40 years ago today, Double fantasy, the seventh and final studio album released by John Lennon during his lifetime, hit No.1 and stayed atop the US charts for 8 weeks. Its hit song Just Like Starting Over remained at No.1 for five weeks.
The album marked Lennon’s return to recording music full-time, following a five-year hiatus to raise his son with Yoko Ono.
Following Lennon’s death three weeks after its release, it became a worldwide success and went on to win a Grammy for Album of the Year, with several songs, like Woman, Watching the Wheels, and Beautiful boy, garnering praise as some of his finest.
In 1975, Lennon put his career on hold, but then in the middle of 1980, he embarked on a sailing trip from Rhode Island to Bermuda. During the journey, his yacht encountered a severe prolonged storm. Most of the crew succumbed to seasickness except Lennon, who was forced to take the helm for many hours alone. Contemplating the fragility of life, his confidence was renewed and he began to write new songs, commenting later, “I was so centered after the experience at sea that I was tuned in to the cosmos – and all these songs came!”
SEE the ‘Watchin’ the Wheels’ music video w / scenes of John and his son, and learn more… (1980)
Ono released her own work on the same album, which the couple named after a flower species of freesia that John regarded as a perfect description of his marriage to Yoko.
Lennon was also inspired to compose again by former bandmate Paul McCartney whose recent single, Coming Up, John admired.
MORE Good News on this Date:
- Naturalist Charles Darwin left Britain for the Pacific Ocean where, for five years, he would gather the data that would form his theories on Evolution (1831)
- The Great Poland Uprising against German rule began (1918)
- Radio City Music Hall in NY City opened (1932)
- The Dutch queen granted sovereignty to Indonesia after 300 years of rule (1949)
- Spain became a democracy following 40 years of military dictatorship when King Juan Carlos I ushered in a new constitution that established a social and democratic state that advocates as its highest values liberty, justice, equality and political pluralism (1978)
- The United States normalized trade relations with China (2001)
- Ukraine‘s “orange revolutionaries” celebrated the declared victory for opposition leader Viktor Yushchenko in presidential elections (2004)
- Indonesia’s Aceh rebels formally abolished their 30-year armed struggle for independence under a peace deal born out of the 2004 tsunami (2005)
- After decades of repression under military rule, residents in Myanmar’s largest city, Yangon, got to vote, electing their city councils for the first time in 60 years (2014)
Also, on this date, the Hagia sophia was completed in 537.
The Eastern Orthodox Church of Holy Wisdom is considered one of the great Byzantine buildings.
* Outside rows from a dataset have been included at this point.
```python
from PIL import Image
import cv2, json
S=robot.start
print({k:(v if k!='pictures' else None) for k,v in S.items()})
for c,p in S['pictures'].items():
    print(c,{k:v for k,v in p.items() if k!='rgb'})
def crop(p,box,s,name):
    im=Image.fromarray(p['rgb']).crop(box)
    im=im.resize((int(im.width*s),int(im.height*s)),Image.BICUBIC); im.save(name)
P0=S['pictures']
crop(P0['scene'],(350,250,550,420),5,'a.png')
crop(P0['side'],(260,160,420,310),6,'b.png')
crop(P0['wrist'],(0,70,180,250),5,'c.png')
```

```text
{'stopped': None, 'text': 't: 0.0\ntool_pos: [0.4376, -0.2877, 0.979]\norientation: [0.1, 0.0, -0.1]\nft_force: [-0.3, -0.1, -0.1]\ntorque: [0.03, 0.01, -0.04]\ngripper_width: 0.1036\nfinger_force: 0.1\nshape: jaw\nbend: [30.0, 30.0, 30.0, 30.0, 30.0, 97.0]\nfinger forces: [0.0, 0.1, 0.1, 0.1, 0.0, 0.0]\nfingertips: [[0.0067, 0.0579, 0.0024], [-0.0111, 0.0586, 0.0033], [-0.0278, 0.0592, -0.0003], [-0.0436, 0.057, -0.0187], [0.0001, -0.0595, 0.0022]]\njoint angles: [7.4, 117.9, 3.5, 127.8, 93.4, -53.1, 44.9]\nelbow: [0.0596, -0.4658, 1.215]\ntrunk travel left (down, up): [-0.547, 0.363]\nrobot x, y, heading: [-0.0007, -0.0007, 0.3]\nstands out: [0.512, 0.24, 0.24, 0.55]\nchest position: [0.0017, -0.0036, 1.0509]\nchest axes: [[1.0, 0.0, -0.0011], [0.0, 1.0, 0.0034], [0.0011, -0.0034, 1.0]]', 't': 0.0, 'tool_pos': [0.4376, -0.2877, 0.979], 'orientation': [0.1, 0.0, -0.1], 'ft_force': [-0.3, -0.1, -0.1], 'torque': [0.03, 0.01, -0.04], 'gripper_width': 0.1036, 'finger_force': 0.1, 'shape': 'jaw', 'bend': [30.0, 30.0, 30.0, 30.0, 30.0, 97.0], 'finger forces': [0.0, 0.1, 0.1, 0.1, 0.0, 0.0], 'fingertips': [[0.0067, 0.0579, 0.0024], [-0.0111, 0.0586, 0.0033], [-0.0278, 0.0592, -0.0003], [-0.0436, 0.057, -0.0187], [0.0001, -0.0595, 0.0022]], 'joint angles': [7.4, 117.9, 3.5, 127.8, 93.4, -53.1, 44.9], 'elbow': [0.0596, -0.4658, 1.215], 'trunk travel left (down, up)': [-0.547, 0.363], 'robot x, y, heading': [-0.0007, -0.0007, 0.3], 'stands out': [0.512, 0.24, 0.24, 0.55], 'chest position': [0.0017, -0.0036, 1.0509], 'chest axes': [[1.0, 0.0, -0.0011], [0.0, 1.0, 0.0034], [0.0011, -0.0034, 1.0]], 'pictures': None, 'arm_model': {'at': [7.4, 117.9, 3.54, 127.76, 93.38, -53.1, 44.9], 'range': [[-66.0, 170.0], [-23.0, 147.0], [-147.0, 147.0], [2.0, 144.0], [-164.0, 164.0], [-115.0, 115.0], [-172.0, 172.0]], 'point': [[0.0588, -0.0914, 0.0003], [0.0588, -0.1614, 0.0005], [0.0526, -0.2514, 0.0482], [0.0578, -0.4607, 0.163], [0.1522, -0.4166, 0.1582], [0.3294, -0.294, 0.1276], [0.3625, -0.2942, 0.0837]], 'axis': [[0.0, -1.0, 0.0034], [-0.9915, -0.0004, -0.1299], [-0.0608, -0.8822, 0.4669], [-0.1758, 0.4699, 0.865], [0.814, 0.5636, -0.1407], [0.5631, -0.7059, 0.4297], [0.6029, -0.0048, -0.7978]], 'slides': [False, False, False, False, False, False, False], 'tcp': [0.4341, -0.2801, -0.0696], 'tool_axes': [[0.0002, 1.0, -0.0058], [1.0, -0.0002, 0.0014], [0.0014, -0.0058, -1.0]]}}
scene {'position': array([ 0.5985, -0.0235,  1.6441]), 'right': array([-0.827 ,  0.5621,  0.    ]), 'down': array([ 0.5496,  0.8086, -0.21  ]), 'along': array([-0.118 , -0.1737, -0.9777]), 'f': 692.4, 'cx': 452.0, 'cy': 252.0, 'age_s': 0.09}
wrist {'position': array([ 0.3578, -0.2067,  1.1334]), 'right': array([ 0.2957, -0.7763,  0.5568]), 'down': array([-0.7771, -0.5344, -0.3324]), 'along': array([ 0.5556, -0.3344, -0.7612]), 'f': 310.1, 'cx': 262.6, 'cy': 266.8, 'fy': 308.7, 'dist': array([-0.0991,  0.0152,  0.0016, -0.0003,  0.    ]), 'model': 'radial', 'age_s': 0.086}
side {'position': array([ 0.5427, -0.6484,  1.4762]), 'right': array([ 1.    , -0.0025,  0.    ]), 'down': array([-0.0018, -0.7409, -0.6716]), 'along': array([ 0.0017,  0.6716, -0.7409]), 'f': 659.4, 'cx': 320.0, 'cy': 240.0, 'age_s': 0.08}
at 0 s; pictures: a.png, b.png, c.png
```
It was converted to a mosque in 1453 by the Turks, and in 1935 to a museum.
And, 51 years ago today, Diana Ross and The Supremes went to No.1 on the US singles chart for the 12th and final time with Someday We’ll Be Together. The female singing group was the most commercially successful of any act at Motown Records and are, to date, America’s most successful vocal group.
Diana Ross, along with Florence Ballard and Mary Wilson were all from a public housing project in Detroit. With their 33 Billboard Top 40 singles, the Supremes reached their peak in the mid-1960s, and rivaled the Beatles in worldwide popularity. Only four acts have topped the Billboard charts at No.1 more often than these harmonious African-American women. Their 12 hits were: Where Did Our Love Go; Baby Love; Come See About Me; Stop! In the Name of Love; Back in My Arms Again; I Hear a Symphony; You Can’t Hurry Love; You Keep Me Hangin ‘On; Love Is Here and Now You’re Gone; The Happening; Love child; and, Someday We’ll Be Together. WATCH a live performance of the song, and see the list of their twelve No.1 songs… (1969)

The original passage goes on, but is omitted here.